Primary hyperoxaluria type 2: enzymology.

Deficiency of the enzyme D-glycerate dehydrogenase (D-GDH) which also has glyoxylate reductase (GR) activity, is believed to be the underlying cause of primary hyperoxaluria type 2 (PH2). We have established the reaction kinetics of this enzyme in human liver and using these parameters have developed a microassay for the measurement of D-GDH and GR on needle liver biopsies obtained from patients with suspected primary hyperoxaluria. Tissue distribution studies of the two enzyme activities suggest that more than one enzyme with D-GDH activity is present in human tissues and the one with associated GR activity is mainly confined to the liver. The clinical significance of these findings for diagnosis and treatment is discussed.

Kinetic analysis and tissue distribution of human D-glycerate dehydrogenase/glyoxylate reductase and its relevance to the diagnosis of primary hyperoxaluria type 2.

The enzyme D-glycerate dehydrogenase (D-GDH; EC 1.1.1.29), which is also believed to have glyoxylate reductase (GR; EC 1.1.1.26/79) activity, plays a role in serine catabolism and glyoxylate metabolism and deficiency of this enzyme is believed to be the cause of primary hyperoxaluria type 2 (PH2).
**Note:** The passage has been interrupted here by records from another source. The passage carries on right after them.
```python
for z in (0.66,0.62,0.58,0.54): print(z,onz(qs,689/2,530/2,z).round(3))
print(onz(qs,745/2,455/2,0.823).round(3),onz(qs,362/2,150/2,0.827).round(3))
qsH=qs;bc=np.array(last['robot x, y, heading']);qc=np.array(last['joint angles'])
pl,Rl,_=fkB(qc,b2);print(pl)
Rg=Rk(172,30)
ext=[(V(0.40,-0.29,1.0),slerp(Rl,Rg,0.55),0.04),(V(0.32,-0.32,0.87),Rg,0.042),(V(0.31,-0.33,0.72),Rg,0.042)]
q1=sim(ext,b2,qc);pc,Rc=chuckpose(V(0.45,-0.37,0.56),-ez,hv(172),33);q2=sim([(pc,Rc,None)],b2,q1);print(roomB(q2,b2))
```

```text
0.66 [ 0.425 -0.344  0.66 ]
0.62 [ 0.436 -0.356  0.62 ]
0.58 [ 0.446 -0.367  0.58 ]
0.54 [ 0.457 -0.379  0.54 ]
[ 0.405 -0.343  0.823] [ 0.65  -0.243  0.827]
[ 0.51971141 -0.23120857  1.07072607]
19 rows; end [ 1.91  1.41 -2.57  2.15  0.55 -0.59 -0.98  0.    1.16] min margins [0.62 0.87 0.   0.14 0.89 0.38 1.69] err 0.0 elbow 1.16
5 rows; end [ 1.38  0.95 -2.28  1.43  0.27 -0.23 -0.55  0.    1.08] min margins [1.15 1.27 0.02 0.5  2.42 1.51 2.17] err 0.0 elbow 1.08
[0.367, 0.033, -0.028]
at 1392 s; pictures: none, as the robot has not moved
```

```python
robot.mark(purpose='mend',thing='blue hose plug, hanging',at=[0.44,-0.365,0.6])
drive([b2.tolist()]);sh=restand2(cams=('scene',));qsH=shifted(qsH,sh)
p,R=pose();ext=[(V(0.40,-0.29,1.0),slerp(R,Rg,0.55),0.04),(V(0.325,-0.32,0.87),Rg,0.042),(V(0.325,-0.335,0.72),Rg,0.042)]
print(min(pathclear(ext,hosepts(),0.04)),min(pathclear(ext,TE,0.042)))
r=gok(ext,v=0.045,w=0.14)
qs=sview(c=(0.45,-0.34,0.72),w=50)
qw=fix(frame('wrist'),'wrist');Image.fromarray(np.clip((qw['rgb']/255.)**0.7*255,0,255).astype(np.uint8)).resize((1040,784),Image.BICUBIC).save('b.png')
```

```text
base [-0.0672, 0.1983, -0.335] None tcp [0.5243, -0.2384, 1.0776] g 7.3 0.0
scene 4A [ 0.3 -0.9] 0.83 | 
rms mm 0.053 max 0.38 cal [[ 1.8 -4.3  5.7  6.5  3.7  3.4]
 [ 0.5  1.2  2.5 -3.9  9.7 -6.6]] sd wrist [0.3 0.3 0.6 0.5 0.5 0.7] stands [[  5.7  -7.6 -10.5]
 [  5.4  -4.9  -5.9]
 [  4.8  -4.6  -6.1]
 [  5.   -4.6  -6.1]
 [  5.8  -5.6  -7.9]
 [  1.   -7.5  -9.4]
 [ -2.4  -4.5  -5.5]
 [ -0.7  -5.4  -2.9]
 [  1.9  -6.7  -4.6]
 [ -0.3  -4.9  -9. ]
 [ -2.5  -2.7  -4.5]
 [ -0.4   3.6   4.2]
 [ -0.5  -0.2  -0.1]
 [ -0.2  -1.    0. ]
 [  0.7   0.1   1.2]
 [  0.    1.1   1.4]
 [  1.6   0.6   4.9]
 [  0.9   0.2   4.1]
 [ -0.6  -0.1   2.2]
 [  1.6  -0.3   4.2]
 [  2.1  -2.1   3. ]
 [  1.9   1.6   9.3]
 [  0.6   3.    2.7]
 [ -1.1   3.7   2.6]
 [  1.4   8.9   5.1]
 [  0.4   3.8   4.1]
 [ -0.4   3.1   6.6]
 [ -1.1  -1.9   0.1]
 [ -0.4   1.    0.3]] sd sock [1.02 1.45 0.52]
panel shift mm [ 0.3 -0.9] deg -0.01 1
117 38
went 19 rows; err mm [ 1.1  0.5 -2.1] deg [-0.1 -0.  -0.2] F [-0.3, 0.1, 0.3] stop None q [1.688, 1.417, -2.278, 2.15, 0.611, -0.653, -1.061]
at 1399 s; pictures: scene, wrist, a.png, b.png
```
The pH optima and kinetic parameters of D-GDH and GR in human liver have been determined and assays developed for their measurement. Maximal activities were observed at pH 6.0, 8.0 and 7.6 for the D-GDH forward, D-GDH reverse and GR reactions, respectively. The apparent Km values for the substrates in these reactions were as follows: D-GDH forward reaction, 0.5 mmol/L hydroxypyruvate and 0.08 mmol/L NADPH; D-GDH reverse reaction, 20 mmol/L D-glycerate and 0.03 mmol/L NADP and for the GR reaction 1.25 mmol/L glyoxylate and 0.33 mmol/L NADPH. The forward D-GDH and GR assays were adopted for routine use, the low activity of the reverse D-GDH reaction being of little use for routine analyses. D-GDH and GR activity in 13 normal livers ranged from 350-940 nmol per min per mg protein (median 547) and 129-209 nmol per min per mg protein (median 145), respectively. D-GDH activity in kidney, lymphocytes and fibroblasts fell within the range of values seen in the liver but GR activity was approximately 30% in the kidney and barely detectable in lymphocytes and fibroblasts. Analysis of liver and lymphocyte samples from patients with PH2 showed that GR activity was either very low or undetectable while D-GDH activity was reduced in liver but within the normal range in lymphocytes. These results suggest that there is more than one enzyme with D-GDH activity in human tissues but only one of these has significant GR activity. We conclude that a definitive diagnosis of PH2 requires measurement of GR and D-GDH in a liver biopsy.